秦一一坐在久违了的地下室内的床上,脸色非常淡定,心里还是一如既往的慌得一批。
“一一,那几个小家伙送走了,是不是该履行你之前的承诺了,说吧,草莓想种哪?是腰上还是……。”
黑瞎子的脸被秦一一用手捂住,随之掰到一边。“草莓应该种在园子里。”
“那你应该改个名,叫秦园子。”
无邪坐在她身后,抬手探进衣服下摆。
她制止住某只不安分的手,很严肃的说,“不能改,我都四个名字了,你看啊,我给你数数,秦一一,张书辞,秦一好,秦二……。”

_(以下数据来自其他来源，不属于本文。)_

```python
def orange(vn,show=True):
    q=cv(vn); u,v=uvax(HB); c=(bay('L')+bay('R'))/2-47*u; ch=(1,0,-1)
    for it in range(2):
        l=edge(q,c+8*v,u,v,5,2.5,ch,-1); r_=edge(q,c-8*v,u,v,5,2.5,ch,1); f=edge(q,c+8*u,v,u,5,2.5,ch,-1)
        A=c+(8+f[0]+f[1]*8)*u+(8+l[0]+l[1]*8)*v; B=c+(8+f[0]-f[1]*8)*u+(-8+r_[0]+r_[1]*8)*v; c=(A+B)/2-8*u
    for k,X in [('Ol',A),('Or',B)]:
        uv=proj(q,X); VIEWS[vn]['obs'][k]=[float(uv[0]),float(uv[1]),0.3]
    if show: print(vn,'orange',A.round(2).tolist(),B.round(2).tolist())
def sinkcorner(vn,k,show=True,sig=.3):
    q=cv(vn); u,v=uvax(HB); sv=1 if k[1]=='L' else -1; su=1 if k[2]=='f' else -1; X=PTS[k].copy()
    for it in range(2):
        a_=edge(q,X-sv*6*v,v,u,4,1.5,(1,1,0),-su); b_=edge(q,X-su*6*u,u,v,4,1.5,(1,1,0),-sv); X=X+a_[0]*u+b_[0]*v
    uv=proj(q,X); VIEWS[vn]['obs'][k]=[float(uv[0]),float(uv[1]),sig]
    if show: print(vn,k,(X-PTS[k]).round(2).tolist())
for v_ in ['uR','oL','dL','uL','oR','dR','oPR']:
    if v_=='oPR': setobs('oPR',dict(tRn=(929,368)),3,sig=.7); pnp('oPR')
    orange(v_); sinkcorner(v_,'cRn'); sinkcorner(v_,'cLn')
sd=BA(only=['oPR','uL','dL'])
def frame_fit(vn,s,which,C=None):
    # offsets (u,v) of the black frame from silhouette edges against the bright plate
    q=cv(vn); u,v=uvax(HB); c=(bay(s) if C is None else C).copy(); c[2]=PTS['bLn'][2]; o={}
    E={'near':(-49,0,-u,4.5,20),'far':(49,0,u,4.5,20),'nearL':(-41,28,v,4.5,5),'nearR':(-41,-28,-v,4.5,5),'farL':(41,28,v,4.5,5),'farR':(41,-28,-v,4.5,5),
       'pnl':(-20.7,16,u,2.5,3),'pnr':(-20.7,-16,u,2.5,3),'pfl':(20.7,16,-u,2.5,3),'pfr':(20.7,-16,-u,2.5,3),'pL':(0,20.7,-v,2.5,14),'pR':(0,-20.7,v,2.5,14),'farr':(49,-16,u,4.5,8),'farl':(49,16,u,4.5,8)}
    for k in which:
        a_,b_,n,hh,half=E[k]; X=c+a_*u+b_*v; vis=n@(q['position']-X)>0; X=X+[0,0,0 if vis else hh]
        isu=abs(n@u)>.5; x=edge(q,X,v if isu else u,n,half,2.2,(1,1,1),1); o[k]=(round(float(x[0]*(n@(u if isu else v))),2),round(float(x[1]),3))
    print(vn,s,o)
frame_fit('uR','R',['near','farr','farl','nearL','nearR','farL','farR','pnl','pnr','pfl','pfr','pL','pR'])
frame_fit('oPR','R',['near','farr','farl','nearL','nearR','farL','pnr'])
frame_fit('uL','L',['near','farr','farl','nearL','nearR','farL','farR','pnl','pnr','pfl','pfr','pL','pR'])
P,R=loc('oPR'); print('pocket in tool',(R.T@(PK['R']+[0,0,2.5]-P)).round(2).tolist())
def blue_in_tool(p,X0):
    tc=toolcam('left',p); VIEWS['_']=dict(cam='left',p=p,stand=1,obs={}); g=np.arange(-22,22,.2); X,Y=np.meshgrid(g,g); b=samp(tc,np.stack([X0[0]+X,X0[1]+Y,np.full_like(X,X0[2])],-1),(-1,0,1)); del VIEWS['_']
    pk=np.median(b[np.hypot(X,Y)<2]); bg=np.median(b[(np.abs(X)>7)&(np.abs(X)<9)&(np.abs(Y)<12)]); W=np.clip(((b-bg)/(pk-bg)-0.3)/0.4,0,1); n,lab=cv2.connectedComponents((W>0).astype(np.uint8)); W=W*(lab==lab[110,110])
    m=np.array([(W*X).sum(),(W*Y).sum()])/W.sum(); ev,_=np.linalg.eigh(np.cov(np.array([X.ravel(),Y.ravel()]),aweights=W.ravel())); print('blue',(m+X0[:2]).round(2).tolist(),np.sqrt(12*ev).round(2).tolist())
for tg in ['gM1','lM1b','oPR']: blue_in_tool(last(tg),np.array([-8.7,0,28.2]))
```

未说出口的话,被一只带有发丘指的手堵住了嘴,小哥在她左侧俯下身,轻声道,
“别转移话题。”
“这哪是转移话题呢,我这不是在和你们聊天嘛。”
她轻轻拿下小哥的手,安抚似的在他手背拍了拍。
三年内,自称养身体的秦一一光是吃素就吃了两年半有余,所以这四位也跟着吃素。
小花一句话都没有说,直接行动将人压到在另外两人中间的空位中,一夜无眠。
有时候体力好,也不是件好事,遭老罪了。秦一一心想。
反穿,家里有个刷怪箱它会刷人[1]
卧室内,昏暗的暖光床头灯照应在床上看手机的少女脸上,秦一一侧着身体腿下压着一床蓝格图案的被子,左手拿着手机,看着屏幕一脸猥琐的笑着。
她在看一本正在更新的黑花瓶邪同志文,正看的起劲时,脚上忽然一重,感受了有东西压到的感觉。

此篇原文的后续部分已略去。